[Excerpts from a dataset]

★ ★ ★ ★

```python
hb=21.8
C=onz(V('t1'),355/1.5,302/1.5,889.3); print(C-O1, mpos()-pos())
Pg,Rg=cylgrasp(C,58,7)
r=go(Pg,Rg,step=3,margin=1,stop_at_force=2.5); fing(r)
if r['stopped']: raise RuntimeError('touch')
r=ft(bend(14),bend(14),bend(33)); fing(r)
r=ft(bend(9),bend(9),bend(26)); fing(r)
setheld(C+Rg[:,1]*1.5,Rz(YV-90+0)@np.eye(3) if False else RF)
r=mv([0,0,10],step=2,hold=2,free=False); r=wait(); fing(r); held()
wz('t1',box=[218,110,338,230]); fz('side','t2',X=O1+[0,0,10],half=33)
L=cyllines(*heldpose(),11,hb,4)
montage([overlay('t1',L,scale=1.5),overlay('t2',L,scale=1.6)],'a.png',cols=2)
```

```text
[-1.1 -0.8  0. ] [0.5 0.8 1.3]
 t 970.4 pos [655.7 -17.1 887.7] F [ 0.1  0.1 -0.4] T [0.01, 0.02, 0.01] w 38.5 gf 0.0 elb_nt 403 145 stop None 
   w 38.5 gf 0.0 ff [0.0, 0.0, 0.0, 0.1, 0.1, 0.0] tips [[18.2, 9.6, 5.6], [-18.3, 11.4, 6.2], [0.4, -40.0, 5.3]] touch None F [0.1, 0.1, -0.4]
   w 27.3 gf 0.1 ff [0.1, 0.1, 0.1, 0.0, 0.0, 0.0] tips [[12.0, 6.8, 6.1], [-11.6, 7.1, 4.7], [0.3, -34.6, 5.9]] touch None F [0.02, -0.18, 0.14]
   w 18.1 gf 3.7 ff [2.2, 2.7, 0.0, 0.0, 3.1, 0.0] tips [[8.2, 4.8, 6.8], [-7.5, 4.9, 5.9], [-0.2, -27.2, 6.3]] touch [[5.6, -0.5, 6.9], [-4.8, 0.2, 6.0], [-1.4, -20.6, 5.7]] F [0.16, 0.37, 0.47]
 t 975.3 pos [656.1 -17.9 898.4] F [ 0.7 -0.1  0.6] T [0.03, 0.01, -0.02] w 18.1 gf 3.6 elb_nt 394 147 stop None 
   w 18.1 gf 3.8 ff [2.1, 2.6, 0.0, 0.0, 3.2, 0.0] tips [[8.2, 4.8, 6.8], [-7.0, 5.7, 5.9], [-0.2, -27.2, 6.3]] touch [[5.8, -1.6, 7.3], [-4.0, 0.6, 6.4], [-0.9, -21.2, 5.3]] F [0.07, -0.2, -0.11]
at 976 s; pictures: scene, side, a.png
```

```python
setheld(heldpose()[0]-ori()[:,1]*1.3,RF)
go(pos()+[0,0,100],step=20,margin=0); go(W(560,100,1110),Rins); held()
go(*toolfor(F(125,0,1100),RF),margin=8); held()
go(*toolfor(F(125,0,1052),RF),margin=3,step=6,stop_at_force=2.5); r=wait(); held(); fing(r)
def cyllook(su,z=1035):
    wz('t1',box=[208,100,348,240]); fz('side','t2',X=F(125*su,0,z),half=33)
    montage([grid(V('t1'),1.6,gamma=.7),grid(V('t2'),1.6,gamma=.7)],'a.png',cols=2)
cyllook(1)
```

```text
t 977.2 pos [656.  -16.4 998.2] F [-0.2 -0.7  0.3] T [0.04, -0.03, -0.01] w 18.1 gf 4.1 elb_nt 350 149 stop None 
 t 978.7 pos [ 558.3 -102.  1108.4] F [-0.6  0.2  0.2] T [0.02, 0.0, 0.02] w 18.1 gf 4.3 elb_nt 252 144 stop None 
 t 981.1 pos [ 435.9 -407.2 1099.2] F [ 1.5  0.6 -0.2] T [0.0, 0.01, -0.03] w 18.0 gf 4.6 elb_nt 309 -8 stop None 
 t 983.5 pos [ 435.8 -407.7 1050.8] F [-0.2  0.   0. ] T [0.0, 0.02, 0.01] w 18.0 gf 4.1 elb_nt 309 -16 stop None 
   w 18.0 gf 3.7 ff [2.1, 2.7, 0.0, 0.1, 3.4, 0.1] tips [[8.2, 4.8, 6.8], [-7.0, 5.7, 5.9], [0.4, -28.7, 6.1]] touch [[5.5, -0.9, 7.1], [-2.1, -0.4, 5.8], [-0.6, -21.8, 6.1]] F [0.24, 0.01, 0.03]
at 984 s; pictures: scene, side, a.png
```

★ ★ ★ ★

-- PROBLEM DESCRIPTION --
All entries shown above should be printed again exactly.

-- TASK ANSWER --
```python
hb=21.8
C=onz(V('t1'),355/1.5,302/1.5,889.3); print(C-O1, mpos()-pos())
Pg,Rg=cylgrasp(C,58,7)
r=go(Pg,Rg,step=3,margin=1,stop_at_force=2.5); fing(r)
if r['stopped']: raise RuntimeError('touch')
r=ft(bend(14),bend(14),bend(33)); fing(r)
r=ft(bend(9),bend(9),bend(26)); fing(r)
setheld(C+Rg[:,1]*1.5,Rz(YV-90+0)@np.eye(3) if False else RF)
r=mv([0,0,10],step=2,hold=2,free=False); r=wait(); fing(r); held()
wz('t1',box=[218,110,338,230]); fz('side','t2',X=O1+[0,0,10],half=33)
L=cyllines(*heldpose(),11,hb,4)
montage([overlay('t1',L,scale=1.5),overlay('t2',L,scale=1.6)],'a.png',cols=2)
```

```text
[-1.1 -0.8  0. ] [0.5 0.8 1.3]
 t 970.4 pos [655.7 -17.1 887.7] F [ 0.1  0.1 -0.4] T [0.01, 0.02, 0.01] w 38.5 gf 0.0 elb_nt 403 145 stop None 
   w 38.5 gf 0.0 ff [0.0, 0.0, 0.0, 0.1, 0.1, 0.0] tips [[18.2, 9.6, 5.6], [-18.3, 11.4, 6.2], [0.4, -40.0, 5.3]] touch None F [0.1, 0.1, -0.4]
   w 27.3 gf 0.1 ff [0.1, 0.1, 0.1, 0.0, 0.0, 0.0] tips [[12.0, 6.8, 6.1], [-11.6, 7.1, 4.7], [0.3, -34.6, 5.9]] touch None F [0.02, -0.18, 0.14]
   w 18.1 gf 3.7 ff [2.2, 2.7, 0.0, 0.0, 3.1, 0.0] tips [[8.2, 4.8, 6.8], [-7.5, 4.9, 5.9], [-0.2, -27.2, 6.3]] touch [[5.6, -0.5, 6.9], [-4.8, 0.2, 6.0], [-1.4, -20.6, 5.7]] F [0.16, 0.37, 0.47]
 t 975.3 pos [656.1 -17.9 898.4] F [ 0.7 -0.1  0.6] T [0.03, 0.01, -0.02] w 18.1 gf 3.6 elb_nt 394 147 stop None 
   w 18.1 gf 3.8 ff [2.1, 2.6, 0.0, 0.0, 3.2, 0.0] tips [[8.2, 4.8, 6.8], [-7.0, 5.7, 5.9], [-0.2, -27.2, 6.3]] touch [[5.8, -1.6, 7.3], [-4.0, 0.6, 6.4], [-0.9, -21.2, 5.3]] F [0.07, -0.2, -0.11]
at 976 s; pictures: scene, side, a.png
```

```python
setheld(heldpose()[0]-ori()[:,1]*1.3,RF)
go(pos()+[0,0,100],step=20,margin=0); go(W(560,100,1110),Rins); held()
go(*toolfor(F(125,0,1100),RF),margin=8); held()
go(*toolfor(F(125,0,1052),RF),margin=3,step=6,stop_at_force=2.5); r=wait(); held(); fing(r)
def cyllook(su,z=1035):
    wz('t1',box=[208,100,348,240]); fz('side','t2',X=F(125*su,0,z),half=33)
    montage([grid(V('t1'),1.6,gamma=.7),grid(V('t2'),1.6,gamma=.7)],'a.png',cols=2)
cyllook(1)
```

```text
t 977.2 pos [656.  -16.4 998.2] F [-0.2 -0.7  0.3] T [0.04, -0.03, -0.01] w 18.1 gf 4.1 elb_nt 350 149 stop None 
 t 978.7 pos [ 558.3 -102.  1108.4] F [-0.6  0.2  0.2] T [0.02, 0.0, 0.02] w 18.1 gf 4.3 elb_nt 252 144 stop None 
 t 981.1 pos [ 435.9 -407.2 1099.2] F [ 1.5  0.6 -0.2] T [0.0, 0.01, -0.03] w 18.0 gf 4.6 elb_nt 309 -8 stop None 
 t 983.5 pos [ 435.8 -407.7 1050.8] F [-0.2  0.   0. ] T [0.0, 0.02, 0.01] w 18.0 gf 4.1 elb_nt 309 -16 stop None 
   w 18.0 gf 3.7 ff [2.1, 2.7, 0.0, 0.1, 3.4, 0.1] tips [[8.2, 4.8, 6.8], [-7.0, 5.7, 5.9], [0.4, -28.7, 6.1]] touch [[5.5, -0.9, 7.1], [-2.1, -0.4, 5.8], [-0.6, -21.8, 6.1]] F [0.24, 0.01, 0.03]
at 984 s; pictures: scene, side, a.png
```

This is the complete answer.